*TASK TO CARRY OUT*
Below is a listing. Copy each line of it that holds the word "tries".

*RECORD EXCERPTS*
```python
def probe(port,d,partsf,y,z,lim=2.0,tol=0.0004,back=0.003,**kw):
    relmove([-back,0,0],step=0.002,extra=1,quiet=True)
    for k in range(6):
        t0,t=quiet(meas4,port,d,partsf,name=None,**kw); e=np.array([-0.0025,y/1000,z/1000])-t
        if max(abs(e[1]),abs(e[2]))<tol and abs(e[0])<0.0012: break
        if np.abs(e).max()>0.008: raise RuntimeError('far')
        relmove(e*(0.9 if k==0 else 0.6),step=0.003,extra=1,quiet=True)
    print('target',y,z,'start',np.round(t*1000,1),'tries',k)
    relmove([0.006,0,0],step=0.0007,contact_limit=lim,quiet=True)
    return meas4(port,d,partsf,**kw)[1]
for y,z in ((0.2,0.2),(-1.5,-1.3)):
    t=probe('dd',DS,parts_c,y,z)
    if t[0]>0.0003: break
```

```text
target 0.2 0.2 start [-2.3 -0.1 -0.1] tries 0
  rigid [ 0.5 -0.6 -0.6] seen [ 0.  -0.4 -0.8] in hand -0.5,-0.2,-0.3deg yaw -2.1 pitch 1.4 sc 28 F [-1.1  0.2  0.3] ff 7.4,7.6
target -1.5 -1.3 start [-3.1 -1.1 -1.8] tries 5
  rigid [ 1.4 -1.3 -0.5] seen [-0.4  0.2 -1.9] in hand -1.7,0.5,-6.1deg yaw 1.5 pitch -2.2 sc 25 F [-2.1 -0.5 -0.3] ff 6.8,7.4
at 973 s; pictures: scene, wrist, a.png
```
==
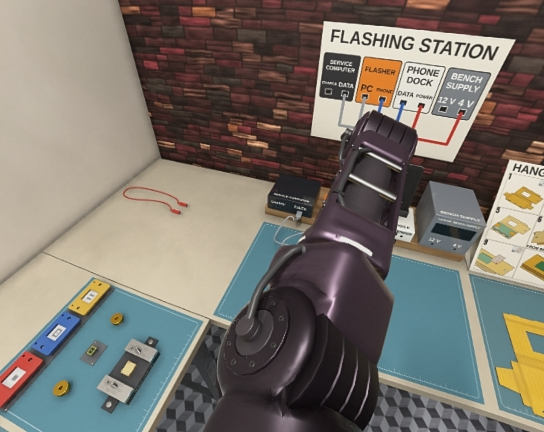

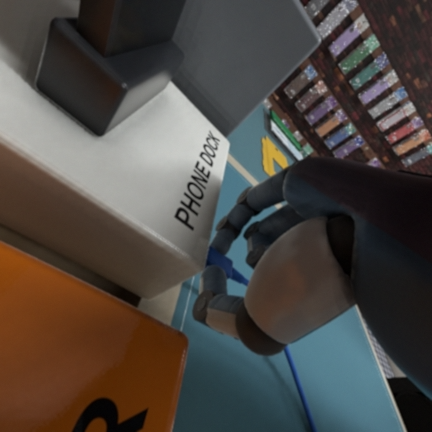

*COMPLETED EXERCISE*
    print('target',y,z,'start',np.round(t*1000,1),'tries',k)
target 0.2 0.2 start [-2.3 -0.1 -0.1] tries 0
target -1.5 -1.3 start [-3.1 -1.1 -1.8] tries 5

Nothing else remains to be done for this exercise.